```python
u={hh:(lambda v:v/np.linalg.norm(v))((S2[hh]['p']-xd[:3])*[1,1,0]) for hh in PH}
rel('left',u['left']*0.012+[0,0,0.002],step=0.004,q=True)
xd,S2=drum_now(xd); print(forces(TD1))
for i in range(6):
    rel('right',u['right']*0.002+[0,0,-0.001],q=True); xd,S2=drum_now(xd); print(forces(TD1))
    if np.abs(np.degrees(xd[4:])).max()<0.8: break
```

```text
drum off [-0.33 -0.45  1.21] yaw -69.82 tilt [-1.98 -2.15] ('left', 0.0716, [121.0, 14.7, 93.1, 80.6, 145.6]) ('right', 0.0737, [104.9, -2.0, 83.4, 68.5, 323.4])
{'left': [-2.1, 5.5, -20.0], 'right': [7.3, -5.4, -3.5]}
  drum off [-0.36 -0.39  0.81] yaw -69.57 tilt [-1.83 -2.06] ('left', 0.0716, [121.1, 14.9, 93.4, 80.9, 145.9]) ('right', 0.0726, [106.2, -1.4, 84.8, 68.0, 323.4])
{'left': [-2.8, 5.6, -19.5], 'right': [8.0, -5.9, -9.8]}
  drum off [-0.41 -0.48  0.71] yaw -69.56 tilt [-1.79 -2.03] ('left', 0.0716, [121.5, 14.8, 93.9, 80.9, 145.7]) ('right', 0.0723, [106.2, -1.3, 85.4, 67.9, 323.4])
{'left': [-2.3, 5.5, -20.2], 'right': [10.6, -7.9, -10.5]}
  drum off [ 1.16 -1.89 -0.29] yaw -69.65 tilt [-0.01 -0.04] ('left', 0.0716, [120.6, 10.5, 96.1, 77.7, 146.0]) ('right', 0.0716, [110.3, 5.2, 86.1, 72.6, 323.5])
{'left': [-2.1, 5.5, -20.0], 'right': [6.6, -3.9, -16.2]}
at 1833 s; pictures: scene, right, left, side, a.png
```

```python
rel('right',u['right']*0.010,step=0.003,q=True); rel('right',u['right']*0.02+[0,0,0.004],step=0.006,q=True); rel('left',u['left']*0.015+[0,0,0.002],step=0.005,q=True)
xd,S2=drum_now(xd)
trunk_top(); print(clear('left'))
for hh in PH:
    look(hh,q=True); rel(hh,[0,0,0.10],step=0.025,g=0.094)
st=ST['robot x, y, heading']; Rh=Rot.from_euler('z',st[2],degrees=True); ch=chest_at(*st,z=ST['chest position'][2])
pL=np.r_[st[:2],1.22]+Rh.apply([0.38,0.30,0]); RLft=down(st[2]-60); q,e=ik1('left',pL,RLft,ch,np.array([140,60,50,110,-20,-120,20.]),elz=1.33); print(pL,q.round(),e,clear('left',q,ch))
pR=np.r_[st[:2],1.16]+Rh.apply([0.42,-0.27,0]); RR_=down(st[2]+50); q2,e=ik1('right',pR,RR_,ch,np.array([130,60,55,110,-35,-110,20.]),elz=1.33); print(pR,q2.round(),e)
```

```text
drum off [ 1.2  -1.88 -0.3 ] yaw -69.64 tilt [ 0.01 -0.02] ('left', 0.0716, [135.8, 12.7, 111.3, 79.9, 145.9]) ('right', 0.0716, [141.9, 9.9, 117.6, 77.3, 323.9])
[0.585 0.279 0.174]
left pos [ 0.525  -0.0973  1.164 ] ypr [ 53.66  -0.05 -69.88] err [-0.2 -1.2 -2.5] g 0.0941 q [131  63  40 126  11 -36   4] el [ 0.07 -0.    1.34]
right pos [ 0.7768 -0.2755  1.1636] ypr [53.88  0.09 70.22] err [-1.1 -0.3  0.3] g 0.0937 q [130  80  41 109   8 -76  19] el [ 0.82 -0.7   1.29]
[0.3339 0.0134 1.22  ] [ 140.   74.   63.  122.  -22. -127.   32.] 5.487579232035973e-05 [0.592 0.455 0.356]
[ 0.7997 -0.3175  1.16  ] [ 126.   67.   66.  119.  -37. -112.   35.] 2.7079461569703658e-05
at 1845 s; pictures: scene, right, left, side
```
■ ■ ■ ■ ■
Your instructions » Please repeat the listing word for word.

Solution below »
```python
u={hh:(lambda v:v/np.linalg.norm(v))((S2[hh]['p']-xd[:3])*[1,1,0]) for hh in PH}
rel('left',u['left']*0.012+[0,0,0.002],step=0.004,q=True)
xd,S2=drum_now(xd); print(forces(TD1))
for i in range(6):
    rel('right',u['right']*0.002+[0,0,-0.001],q=True); xd,S2=drum_now(xd); print(forces(TD1))
    if np.abs(np.degrees(xd[4:])).max()<0.8: break
```

```text
drum off [-0.33 -0.45  1.21] yaw -69.82 tilt [-1.98 -2.15] ('left', 0.0716, [121.0, 14.7, 93.1, 80.6, 145.6]) ('right', 0.0737, [104.9, -2.0, 83.4, 68.5, 323.4])
{'left': [-2.1, 5.5, -20.0], 'right': [7.3, -5.4, -3.5]}
  drum off [-0.36 -0.39  0.81] yaw -69.57 tilt [-1.83 -2.06] ('left', 0.0716, [121.1, 14.9, 93.4, 80.9, 145.9]) ('right', 0.0726, [106.2, -1.4, 84.8, 68.0, 323.4])
{'left': [-2.8, 5.6, -19.5], 'right': [8.0, -5.9, -9.8]}
  drum off [-0.41 -0.48  0.71] yaw -69.56 tilt [-1.79 -2.03] ('left', 0.0716, [121.5, 14.8, 93.9, 80.9, 145.7]) ('right', 0.0723, [106.2, -1.3, 85.4, 67.9, 323.4])
{'left': [-2.3, 5.5, -20.2], 'right': [10.6, -7.9, -10.5]}
  drum off [ 1.16 -1.89 -0.29] yaw -69.65 tilt [-0.01 -0.04] ('left', 0.0716, [120.6, 10.5, 96.1, 77.7, 146.0]) ('right', 0.0716, [110.3, 5.2, 86.1, 72.6, 323.5])
{'left': [-2.1, 5.5, -20.0], 'right': [6.6, -3.9, -16.2]}
at 1833 s; pictures: scene, right, left, side, a.png
```

```python
rel('right',u['right']*0.010,step=0.003,q=True); rel('right',u['right']*0.02+[0,0,0.004],step=0.006,q=True); rel('left',u['left']*0.015+[0,0,0.002],step=0.005,q=True)
xd,S2=drum_now(xd)
trunk_top(); print(clear('left'))
for hh in PH:
    look(hh,q=True); rel(hh,[0,0,0.10],step=0.025,g=0.094)
st=ST['robot x, y, heading']; Rh=Rot.from_euler('z',st[2],degrees=True); ch=chest_at(*st,z=ST['chest position'][2])
pL=np.r_[st[:2],1.22]+Rh.apply([0.38,0.30,0]); RLft=down(st[2]-60); q,e=ik1('left',pL,RLft,ch,np.array([140,60,50,110,-20,-120,20.]),elz=1.33); print(pL,q.round(),e,clear('left',q,ch))
pR=np.r_[st[:2],1.16]+Rh.apply([0.42,-0.27,0]); RR_=down(st[2]+50); q2,e=ik1('right',pR,RR_,ch,np.array([130,60,55,110,-35,-110,20.]),elz=1.33); print(pR,q2.round(),e)
```

```text
drum off [ 1.2  -1.88 -0.3 ] yaw -69.64 tilt [ 0.01 -0.02] ('left', 0.0716, [135.8, 12.7, 111.3, 79.9, 145.9]) ('right', 0.0716, [141.9, 9.9, 117.6, 77.3, 323.9])
[0.585 0.279 0.174]
left pos [ 0.525  -0.0973  1.164 ] ypr [ 53.66  -0.05 -69.88] err [-0.2 -1.2 -2.5] g 0.0941 q [131  63  40 126  11 -36   4] el [ 0.07 -0.    1.34]
right pos [ 0.7768 -0.2755  1.1636] ypr [53.88  0.09 70.22] err [-1.1 -0.3  0.3] g 0.0937 q [130  80  41 109   8 -76  19] el [ 0.82 -0.7   1.29]
[0.3339 0.0134 1.22  ] [ 140.   74.   63.  122.  -22. -127.   32.] 5.487579232035973e-05 [0.592 0.455 0.356]
[ 0.7997 -0.3175  1.16  ] [ 126.   67.   66.  119.  -37. -112.   35.] 2.7079461569703658e-05
at 1845 s; pictures: scene, right, left, side
```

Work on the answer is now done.